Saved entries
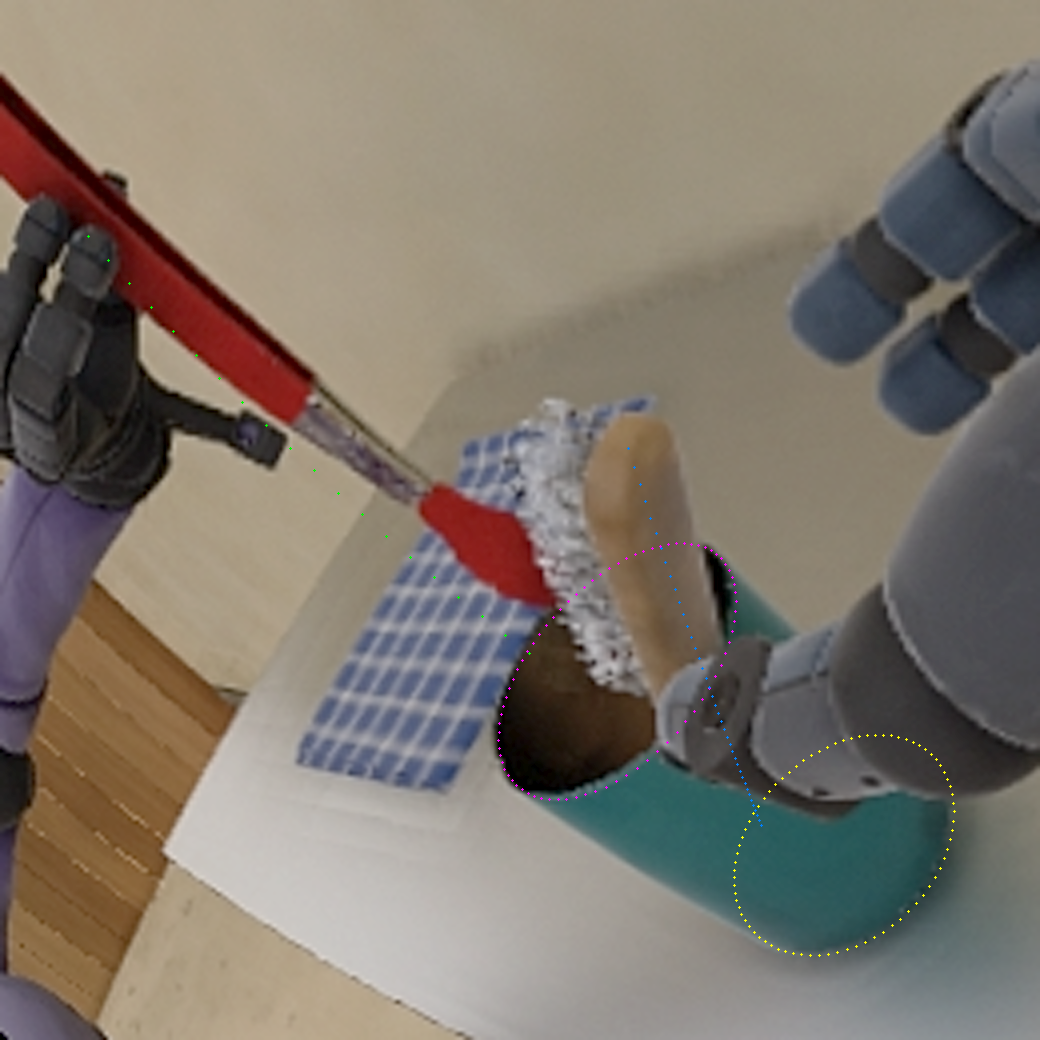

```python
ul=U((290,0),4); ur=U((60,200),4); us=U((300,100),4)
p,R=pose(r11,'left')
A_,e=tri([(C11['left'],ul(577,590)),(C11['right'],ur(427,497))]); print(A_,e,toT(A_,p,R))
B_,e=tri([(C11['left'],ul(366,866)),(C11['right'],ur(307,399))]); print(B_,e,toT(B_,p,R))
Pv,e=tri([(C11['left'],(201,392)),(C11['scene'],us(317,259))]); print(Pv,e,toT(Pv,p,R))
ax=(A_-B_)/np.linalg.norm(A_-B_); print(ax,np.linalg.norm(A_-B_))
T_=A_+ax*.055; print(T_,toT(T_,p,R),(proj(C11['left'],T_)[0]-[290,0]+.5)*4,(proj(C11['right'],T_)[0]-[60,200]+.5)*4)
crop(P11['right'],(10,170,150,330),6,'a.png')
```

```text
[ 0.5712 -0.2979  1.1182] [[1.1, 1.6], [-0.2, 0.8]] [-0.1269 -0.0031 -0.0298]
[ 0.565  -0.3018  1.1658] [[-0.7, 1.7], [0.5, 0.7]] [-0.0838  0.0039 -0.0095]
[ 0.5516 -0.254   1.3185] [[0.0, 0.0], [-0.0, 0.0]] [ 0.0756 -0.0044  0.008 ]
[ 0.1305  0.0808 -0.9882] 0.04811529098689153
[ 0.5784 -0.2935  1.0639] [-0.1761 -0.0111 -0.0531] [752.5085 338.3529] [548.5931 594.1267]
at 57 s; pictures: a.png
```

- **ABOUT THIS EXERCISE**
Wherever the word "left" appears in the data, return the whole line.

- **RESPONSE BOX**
p,R=pose(r11,'left')
A_,e=tri([(C11['left'],ul(577,590)),(C11['right'],ur(427,497))]); print(A_,e,toT(A_,p,R))
B_,e=tri([(C11['left'],ul(366,866)),(C11['right'],ur(307,399))]); print(B_,e,toT(B_,p,R))
Pv,e=tri([(C11['left'],(201,392)),(C11['scene'],us(317,259))]); print(Pv,e,toT(Pv,p,R))
T_=A_+ax*.055; print(T_,toT(T_,p,R),(proj(C11['left'],T_)[0]-[290,0]+.5)*4,(proj(C11['right'],T_)[0]-[60,200]+.5)*4)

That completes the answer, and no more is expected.